As the poet whispers, startled among the pines,
Or where the loose waterfall sings compact, or upright
On the crag by the leaning tower:
"O my vision. O send me the luck of the sailor."
And the investigator peers through his instruments
At the inhuman provinces, the virile bacillus
Or enormous Jupiter finished:
"But the lives of my friends. I inquire. I inquire."
And the poor in their fireless lodgings, dropping the sheets
Of the evening paper: "Our day is our loss. O show us
History the operator, the
Organiser. Time the refreshing river."
And the nations combine each cry, invoking the life
That shapes the individual belly and orders
The private nocturnal terror:
"Did you not found the city state of the sponge,
"Raise the vast military empires of the shark
And the tiger, establish the robin's plucky canton?
Intervene. O descend as a dove or
A furious papa or a mild engineer, but descend."
And the life, if it answers at all, replied from the heart
And the eyes and the lungs, from the shops and squares of the city
"O no, I am not the mover;
Not to-day; not to you. To you, I'm the
"Yes-man, the bar-companion, the easily-duped;
I am whatever you do. I am your vow to be
Good, your humorous story.
I am your business voice. I am your marriage.
"What's your proposal? To build the just city? I will.
I agree. Or is it the suicide pact, the romantic
Death? Very well, I accept, for
I am your choice, your decision. Yes, I am Spain."

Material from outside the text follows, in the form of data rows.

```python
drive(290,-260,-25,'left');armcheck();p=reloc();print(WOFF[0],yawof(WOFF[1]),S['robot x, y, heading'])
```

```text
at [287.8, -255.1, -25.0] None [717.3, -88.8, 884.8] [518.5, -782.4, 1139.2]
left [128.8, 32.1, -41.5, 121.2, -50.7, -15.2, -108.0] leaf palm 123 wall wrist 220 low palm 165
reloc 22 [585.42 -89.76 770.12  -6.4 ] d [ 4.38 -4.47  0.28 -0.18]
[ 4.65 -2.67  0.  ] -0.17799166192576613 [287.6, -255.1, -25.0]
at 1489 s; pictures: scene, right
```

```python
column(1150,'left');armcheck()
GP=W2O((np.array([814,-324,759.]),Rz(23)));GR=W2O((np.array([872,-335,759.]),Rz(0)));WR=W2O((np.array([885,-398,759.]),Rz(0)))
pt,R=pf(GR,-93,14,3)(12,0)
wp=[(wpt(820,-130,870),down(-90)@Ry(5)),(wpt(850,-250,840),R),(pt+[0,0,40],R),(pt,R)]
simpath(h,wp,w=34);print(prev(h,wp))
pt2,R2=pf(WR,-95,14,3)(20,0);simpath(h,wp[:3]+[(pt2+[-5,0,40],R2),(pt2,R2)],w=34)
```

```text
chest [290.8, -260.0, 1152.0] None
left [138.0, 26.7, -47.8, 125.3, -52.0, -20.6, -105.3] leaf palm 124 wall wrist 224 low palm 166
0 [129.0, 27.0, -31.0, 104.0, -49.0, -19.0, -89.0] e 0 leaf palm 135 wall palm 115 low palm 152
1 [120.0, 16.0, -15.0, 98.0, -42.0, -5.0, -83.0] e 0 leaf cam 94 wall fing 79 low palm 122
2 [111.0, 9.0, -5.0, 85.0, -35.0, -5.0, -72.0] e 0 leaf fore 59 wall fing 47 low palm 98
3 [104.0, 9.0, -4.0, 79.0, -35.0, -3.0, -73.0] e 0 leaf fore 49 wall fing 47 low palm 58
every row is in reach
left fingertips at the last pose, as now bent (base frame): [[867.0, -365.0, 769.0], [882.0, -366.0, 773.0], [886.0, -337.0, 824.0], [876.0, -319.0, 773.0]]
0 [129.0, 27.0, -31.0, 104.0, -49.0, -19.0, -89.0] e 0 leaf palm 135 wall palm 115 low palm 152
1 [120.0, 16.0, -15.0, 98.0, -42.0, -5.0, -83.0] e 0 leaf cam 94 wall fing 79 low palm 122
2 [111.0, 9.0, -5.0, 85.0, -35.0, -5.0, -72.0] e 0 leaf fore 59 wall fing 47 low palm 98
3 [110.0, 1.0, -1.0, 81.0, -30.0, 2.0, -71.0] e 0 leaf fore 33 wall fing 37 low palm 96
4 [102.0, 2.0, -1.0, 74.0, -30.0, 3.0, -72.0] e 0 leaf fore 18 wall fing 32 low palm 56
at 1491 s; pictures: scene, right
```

Many have heard it on remote peninsulas,
On sleepy plains, in the aberrant fishermen's islands
Or the corrupt heart of the city.
Have heard and migrated like gulls or the seeds of a flower.
They clung like burrs to the long expresses that lurch
Through the unjust lands, through the night, through the alpine tunnel;
They floated over the oceans;
They walked the passes. All presented their lives.
On that arid square, that fragment nipped off from hot
Africa, soldered so crudely to inventive Europe;
On that tableland scored by rivers,
Our thoughts have bodies; the menacing shapes of our fever
Are precise and alive. For the fears which made us respond
To the medicine ad, and the brochure of winter cruises
Have become invading battalions;
And our faces, the institute-face, the chain-store, the ruin
Are projecting their greed as the firing squad and the bomb.
Madrid is the heart. Our moments of tenderness blossom
As the ambulance and the sandbag;
Our hours of friendship into a people's army.
Tomorrow, perhaps the future. The research on fatigue
And the movements of packers; the gradual exploring of all the
Octaves of radiation;
Tomorrow the enlarging of consciousness by diet and breathing.
Tomorrow the rediscovery of romantic love,
The photographing of ravens; all the fun under
Liberty's masterful shadow;
Tomorrow the hour of the pageant-master and the musician,
The beautiful roar of the chorus under the dome;
Tomorrow the exchanging of tips on the breeding of terriers,
The eager election of chairmen
By the sudden forest of hands. But today the struggle.
Tomorrow for the young poets exploding like bombs,
The walks by the lake, the weeks of perfect communion;
Tomorrow the bicycle races
Through the suburbs on summer evenings. But to-day the struggle.
Today the deliberate increase in the chances of death,
The conscious acceptance of guilt in the necessary murder;
Today the expending of powers
On the flat ephemeral pamphlet and the boring meeting.
Today the makeshift consolations: the shared cigarette,
The cards in the candlelit barn, and the scraping concert,
The masculine jokes; today the
Fumbled and unsatisfactory embrace before hurting.
The stars are dead. The animals will not look.
We are left alone with our day, and the time is short, and
History to the defeated
May say Alas but cannot help or pardon.